To actually access the environment, you can use id :: r -> r, which you can now think of as a computation running in an environment r and delivering an r. To create local sub-environments, you can use the following:
inLocalEnvironment :: (r -> r) -> (r -> a) -> (r -> a)
inLocalEnvironment xform f = \env -> f (xform env)
This pattern of having an environment passed to computations that can then query it and modify it locally is useful for not just the (->) r monad, which is why it is abstracted into the MonadReader class, using much more sensible names than what I've used here:
http://hackage.haskell.org/packages/archive/mtl/2.0.1.0/doc/html/Control-Monad-Reader-Class.html
Basically, it has two instances: (->) r that we've seen here, and ReaderT r m, which is just a newtype wrapper around r -> m a, so it's the same thing as the (->) r monad I've described here, except it delivers computations in some other, transformed monad.
To define a monad for (->) r, we need two operations, return and (>>=), subject to three laws:
instance Monad ((->) r) where
If we look at the signature of return for (->) r
return :: a -> r -> a
we can see its just the constant function, which ignores its second argument.
return a r = a
Or alternately,
return = const
To build (>>=), if we specialize its type signature with the monad (->) r,
(>>=) :: (r -> a) -> (a -> r -> b) -> r -> b
there is really only one possible definition.
(>>=) x y z = y (x z) z
Using this monad is like passing along an extra argument r to every function.
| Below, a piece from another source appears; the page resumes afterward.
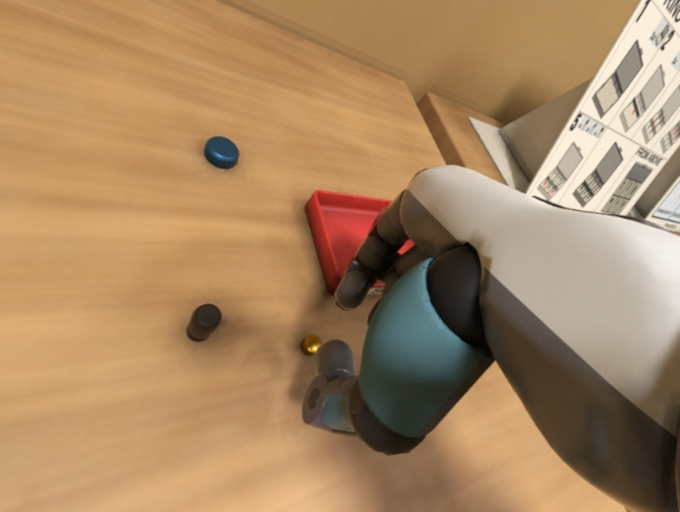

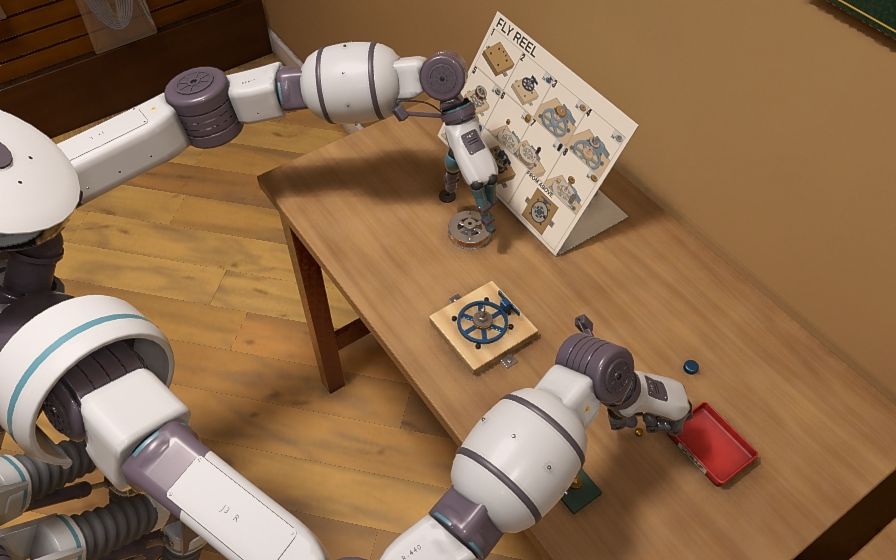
You might use this for configuration, or to pass options way down deep into the bowels of your program.
We can check that it is a monad, by verifying the three monad laws:
1. return a >>= f = f a
return a >>= f
= (\b -> a) >>= f -- by definition of return
= (\x y z -> y (x z) z) (\b -> a) f -- by definition of (>>=)
= (\y z -> y ((\b -> a) z) z) f -- beta reduction
= (\z -> f ((\b -> a) z) z) -- beta reduction
= (\z -> f a z) -- beta reduction
= f a -- eta reduction
2. m >>= return = m
m >>= return
= (\x y z -> y (x z) z) m return -- definition of (>>=)
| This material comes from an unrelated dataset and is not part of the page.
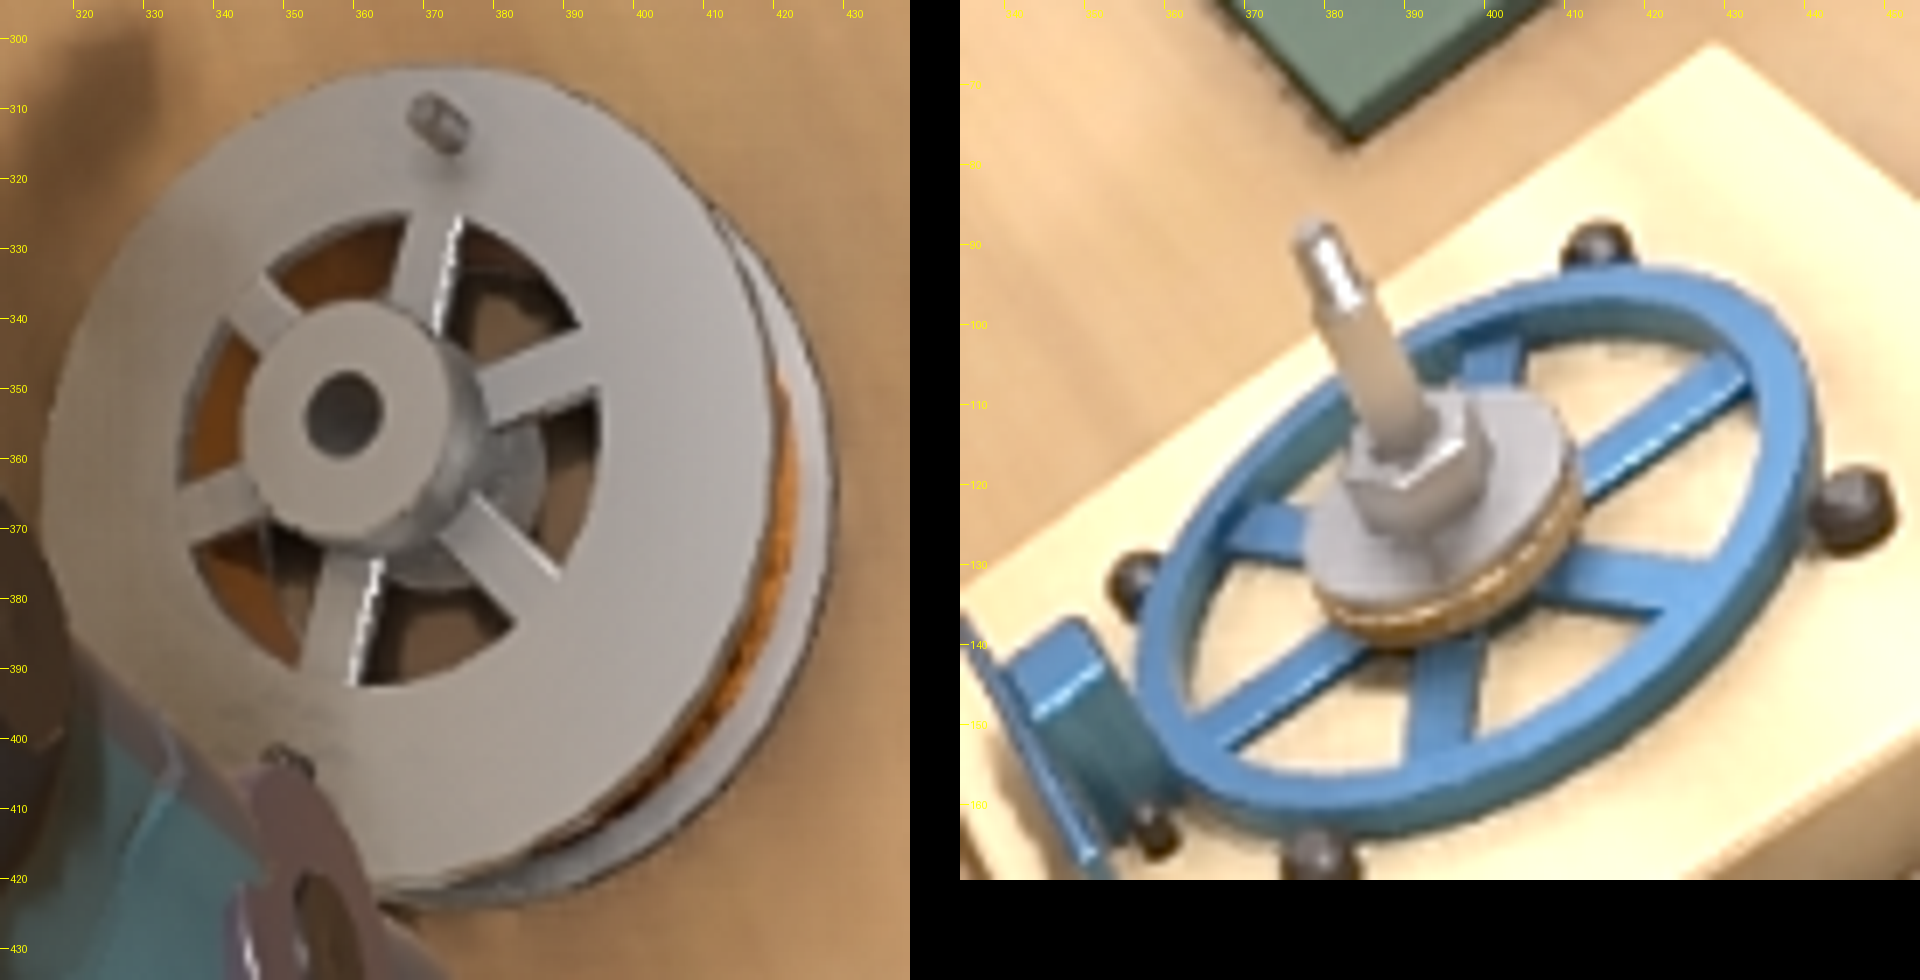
= (\y z -> y (m z) z) return -- beta reduction
= (\z -> return (m z) z) -- beta reduction
= (\z -> const (m z) z) -- definition of return
= (\z -> m z) -- definition of const
= m -- eta reduction
The final monad law:
3. (m >>= f) >>= g ≡ m >>= (\x -> f x >>= g)
follows by similar, easy equational reasoning.
We can define a number of other classes for ((->) r) as well, such as Functor,
instance Functor ((->) r) where
and if we look at the signature of
-- fmap :: (a -> b) -> (r -> a) -> r -> b
we can see that its just composition!
fmap = (.)
Similarly we can make an instance of Applicative
instance Applicative ((->) r) where
-- pure :: a -> r -> a
pure = const
-- (<*>) :: (r -> a -> b) -> (r -> a) -> r -> b
(<*>) g f r = g r (f r)
What is nice about having these instances is they let you employ all of the Monad and Applicative combinators when manipulating functions.
There are plenty of instances of classes involving (->), for instance, you could hand-write the instance of Monoid for (b -> a), given a Monoid on a as:
enter code here
instance Monoid a => Monoid (b -> a) where
-- mempty :: Monoid a => b -> a
mempty _ = mempty
-- mappend :: Monoid a => (b -> a) -> (b -> a) -> b -> a
mappend f g b = f b `mappend` g b
but given the Monad/Applicative instance, you can also define this instance with
instance Monoid a => Monoid (r -> a) where
mempty = pure mempty
mappend = liftA2 mappend
using the Applicative instance for (->) r or with
instance Monoid a => Monoid (r -> a) where
mempty = return mempty
mappend = liftM2 mappend
using the Monad instance for (->) r.
Here the savings are minimal, but, for instance the #pl tool for generating point-free code, which is provided by lambdabot on the #haskell IRC channel abuses these instances quite a bit.